The superior IoU performance of EMPCA is likely attributed to its ability to retain critical structural information during dimensionality reduction, while balancing computational efficiency and high segmentation accuracy. These results underscore the effectiveness of EMPCA in enhancing deep learning models for complex tasks such as image segmentation.

4. Discussion and Conclusions

In order to improve the speed of tensor data dimensionality reduction and effectively utilize the latent information in high-dimensional, high-order tensor data, this paper proposes an Enhanced Multilinear Principal Component Analysis algorithm, which retains the information of the original tensor data while enhancing the computational speed. This algorithm is applied to two scenarios: image classification and facial recognition, combined with classifiers. Compared with the original data, the classification accuracy of the reduced tensor data is the same, with a significantly reduced runtime. In the image segmentation experiments, this paper applies the Enhanced MPCA algorithm to the data preprocessing process. Unlike traditional preprocessing methods, this algorithm is based on tensor data and effectively utilizes the temporal and spatial correlations between tensor data structures, such as the correlation between frames in videos. This increases the intersectional union ratio, leading to improved segmentation accuracy.
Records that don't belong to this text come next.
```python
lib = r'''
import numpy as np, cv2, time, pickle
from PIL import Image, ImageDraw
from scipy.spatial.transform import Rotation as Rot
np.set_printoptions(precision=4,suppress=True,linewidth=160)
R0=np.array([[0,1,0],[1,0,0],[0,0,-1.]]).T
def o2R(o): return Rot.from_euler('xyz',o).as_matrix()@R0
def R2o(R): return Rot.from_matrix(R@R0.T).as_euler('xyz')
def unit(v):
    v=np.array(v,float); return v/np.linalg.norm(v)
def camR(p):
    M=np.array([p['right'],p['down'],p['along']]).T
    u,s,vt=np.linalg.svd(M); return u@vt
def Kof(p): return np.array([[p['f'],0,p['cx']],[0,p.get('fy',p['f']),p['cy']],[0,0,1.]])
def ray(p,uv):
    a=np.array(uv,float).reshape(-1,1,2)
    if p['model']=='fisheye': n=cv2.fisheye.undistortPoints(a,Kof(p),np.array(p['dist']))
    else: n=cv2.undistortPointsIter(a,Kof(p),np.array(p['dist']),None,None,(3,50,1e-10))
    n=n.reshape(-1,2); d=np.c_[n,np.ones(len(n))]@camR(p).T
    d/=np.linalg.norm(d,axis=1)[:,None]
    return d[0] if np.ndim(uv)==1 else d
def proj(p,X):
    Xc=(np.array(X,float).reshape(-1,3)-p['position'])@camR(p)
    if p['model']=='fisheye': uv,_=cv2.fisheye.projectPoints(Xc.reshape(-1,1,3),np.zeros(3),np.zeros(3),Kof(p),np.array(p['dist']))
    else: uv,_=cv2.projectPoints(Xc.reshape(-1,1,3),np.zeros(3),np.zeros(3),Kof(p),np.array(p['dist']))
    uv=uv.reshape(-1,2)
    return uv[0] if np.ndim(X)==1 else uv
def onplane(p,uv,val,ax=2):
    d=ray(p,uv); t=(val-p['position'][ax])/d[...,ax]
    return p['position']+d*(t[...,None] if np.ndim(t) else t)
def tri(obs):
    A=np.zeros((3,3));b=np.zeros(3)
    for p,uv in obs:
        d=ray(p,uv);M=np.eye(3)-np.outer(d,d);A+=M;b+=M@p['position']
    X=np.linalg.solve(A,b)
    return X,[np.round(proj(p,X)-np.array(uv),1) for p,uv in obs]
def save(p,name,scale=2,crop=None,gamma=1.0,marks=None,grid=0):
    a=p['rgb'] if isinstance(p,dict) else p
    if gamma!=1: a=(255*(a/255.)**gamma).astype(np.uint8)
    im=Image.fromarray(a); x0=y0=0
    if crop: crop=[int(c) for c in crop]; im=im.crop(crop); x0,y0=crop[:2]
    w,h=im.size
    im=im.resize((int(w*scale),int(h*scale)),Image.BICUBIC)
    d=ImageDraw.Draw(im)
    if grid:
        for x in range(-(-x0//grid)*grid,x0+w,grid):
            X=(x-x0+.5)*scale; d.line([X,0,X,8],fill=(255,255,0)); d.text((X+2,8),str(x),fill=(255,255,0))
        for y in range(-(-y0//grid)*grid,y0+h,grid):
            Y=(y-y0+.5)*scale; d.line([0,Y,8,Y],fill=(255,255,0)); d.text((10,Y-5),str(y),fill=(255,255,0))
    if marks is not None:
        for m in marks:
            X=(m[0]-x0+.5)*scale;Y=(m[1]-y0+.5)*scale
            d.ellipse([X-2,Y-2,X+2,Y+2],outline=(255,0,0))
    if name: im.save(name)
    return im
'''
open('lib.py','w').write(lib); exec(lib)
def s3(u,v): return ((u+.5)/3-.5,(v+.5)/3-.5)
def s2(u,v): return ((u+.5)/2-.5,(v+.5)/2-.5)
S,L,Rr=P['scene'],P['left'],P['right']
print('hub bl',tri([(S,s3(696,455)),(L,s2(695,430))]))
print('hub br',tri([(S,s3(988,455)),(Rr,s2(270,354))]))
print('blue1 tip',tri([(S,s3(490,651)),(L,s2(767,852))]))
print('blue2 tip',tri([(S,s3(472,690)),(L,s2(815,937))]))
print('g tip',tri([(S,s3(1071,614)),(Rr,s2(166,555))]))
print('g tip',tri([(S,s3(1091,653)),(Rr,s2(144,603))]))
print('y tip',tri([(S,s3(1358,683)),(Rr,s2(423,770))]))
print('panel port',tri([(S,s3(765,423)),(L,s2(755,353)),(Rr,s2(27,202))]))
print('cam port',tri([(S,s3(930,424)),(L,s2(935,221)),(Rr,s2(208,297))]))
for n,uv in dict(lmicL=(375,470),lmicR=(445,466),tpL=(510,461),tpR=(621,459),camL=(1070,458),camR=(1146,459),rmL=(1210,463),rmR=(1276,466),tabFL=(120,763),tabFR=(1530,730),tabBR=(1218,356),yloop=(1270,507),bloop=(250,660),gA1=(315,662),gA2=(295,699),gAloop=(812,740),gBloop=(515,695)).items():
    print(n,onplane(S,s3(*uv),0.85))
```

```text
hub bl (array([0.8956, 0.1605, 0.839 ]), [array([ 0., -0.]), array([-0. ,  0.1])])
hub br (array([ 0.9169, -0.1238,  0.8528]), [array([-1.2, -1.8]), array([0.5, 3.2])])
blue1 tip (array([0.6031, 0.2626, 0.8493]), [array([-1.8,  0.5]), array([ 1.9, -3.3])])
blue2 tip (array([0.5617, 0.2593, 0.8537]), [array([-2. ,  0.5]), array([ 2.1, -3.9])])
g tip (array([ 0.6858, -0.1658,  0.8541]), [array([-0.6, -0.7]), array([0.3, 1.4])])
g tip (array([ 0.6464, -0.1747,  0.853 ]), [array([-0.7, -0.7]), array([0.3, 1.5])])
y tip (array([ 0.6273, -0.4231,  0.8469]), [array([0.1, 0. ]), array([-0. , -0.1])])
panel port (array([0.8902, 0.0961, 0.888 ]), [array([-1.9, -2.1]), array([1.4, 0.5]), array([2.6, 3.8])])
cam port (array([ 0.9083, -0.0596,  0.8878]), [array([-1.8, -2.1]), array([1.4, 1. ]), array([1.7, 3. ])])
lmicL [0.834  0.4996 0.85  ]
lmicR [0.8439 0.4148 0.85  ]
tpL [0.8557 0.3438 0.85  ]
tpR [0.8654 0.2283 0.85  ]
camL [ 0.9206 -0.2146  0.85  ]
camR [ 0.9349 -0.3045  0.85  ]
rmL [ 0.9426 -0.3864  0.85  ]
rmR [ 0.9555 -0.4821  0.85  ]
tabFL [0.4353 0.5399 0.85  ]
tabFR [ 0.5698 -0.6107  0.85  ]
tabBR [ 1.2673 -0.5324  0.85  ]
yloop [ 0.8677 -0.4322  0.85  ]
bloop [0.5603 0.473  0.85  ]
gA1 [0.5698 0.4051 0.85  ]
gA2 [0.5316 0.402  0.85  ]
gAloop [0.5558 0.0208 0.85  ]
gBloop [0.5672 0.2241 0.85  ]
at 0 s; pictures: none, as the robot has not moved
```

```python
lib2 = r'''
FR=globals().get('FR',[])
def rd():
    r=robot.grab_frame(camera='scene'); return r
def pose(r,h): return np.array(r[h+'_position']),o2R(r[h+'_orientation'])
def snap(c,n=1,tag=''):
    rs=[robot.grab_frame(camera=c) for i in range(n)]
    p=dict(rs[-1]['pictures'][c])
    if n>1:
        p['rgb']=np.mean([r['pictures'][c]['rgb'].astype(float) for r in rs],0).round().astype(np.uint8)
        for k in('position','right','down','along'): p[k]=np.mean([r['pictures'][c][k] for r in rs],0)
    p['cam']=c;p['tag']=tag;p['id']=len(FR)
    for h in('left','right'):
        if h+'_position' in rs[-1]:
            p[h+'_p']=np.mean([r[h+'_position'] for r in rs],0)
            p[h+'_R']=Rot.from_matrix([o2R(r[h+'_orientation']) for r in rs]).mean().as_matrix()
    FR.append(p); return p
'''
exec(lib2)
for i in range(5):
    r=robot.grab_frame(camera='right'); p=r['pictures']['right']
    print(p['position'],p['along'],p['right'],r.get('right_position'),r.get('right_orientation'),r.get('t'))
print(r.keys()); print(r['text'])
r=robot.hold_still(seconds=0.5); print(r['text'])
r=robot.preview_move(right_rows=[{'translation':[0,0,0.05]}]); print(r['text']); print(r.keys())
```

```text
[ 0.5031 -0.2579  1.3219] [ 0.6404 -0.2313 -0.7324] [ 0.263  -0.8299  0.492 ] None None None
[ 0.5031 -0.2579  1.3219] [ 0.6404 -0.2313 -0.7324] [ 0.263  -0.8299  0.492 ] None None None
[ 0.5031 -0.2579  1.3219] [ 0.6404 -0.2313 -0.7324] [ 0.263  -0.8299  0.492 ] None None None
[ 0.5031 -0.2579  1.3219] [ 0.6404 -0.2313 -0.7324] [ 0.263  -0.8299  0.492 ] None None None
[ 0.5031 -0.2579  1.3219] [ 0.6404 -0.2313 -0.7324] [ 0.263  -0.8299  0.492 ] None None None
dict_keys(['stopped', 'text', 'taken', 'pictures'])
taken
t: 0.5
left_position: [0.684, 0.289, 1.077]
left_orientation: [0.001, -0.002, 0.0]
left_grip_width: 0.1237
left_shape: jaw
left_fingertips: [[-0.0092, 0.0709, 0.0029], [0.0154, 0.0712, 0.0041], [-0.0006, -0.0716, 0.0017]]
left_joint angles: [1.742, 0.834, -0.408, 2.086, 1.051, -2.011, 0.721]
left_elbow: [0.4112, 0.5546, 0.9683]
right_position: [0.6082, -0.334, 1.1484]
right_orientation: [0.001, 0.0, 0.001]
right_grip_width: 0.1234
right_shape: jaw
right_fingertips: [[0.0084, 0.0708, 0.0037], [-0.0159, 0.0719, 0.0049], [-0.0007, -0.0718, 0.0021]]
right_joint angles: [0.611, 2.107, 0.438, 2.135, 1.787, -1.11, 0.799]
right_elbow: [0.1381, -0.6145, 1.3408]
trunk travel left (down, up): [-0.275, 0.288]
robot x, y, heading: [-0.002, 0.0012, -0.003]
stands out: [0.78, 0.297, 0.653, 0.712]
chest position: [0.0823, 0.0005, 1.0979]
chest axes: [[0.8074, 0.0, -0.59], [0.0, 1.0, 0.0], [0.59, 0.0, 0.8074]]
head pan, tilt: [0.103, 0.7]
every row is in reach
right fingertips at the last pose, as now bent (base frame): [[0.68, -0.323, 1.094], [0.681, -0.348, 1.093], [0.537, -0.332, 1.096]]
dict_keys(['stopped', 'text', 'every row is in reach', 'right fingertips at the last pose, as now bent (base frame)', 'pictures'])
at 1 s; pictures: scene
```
However, the drawback of this method is the inability to accurately determine the number of principal components, and its reserved rate is lower than that of MPCA. In future research, we plan to further optimize this method by accurately determining the number of principal components for each mode of dimensionality reduction. Modes with more information will retain more principal components, while modes with less information will retain fewer principal components. Additionally, we plan to integrate this method with quantum computing to further extend quantum Principal Component Analysis into quantum-enhanced Multilinear Principal Component Analysis, reducing computational complexity and improving runtime speed.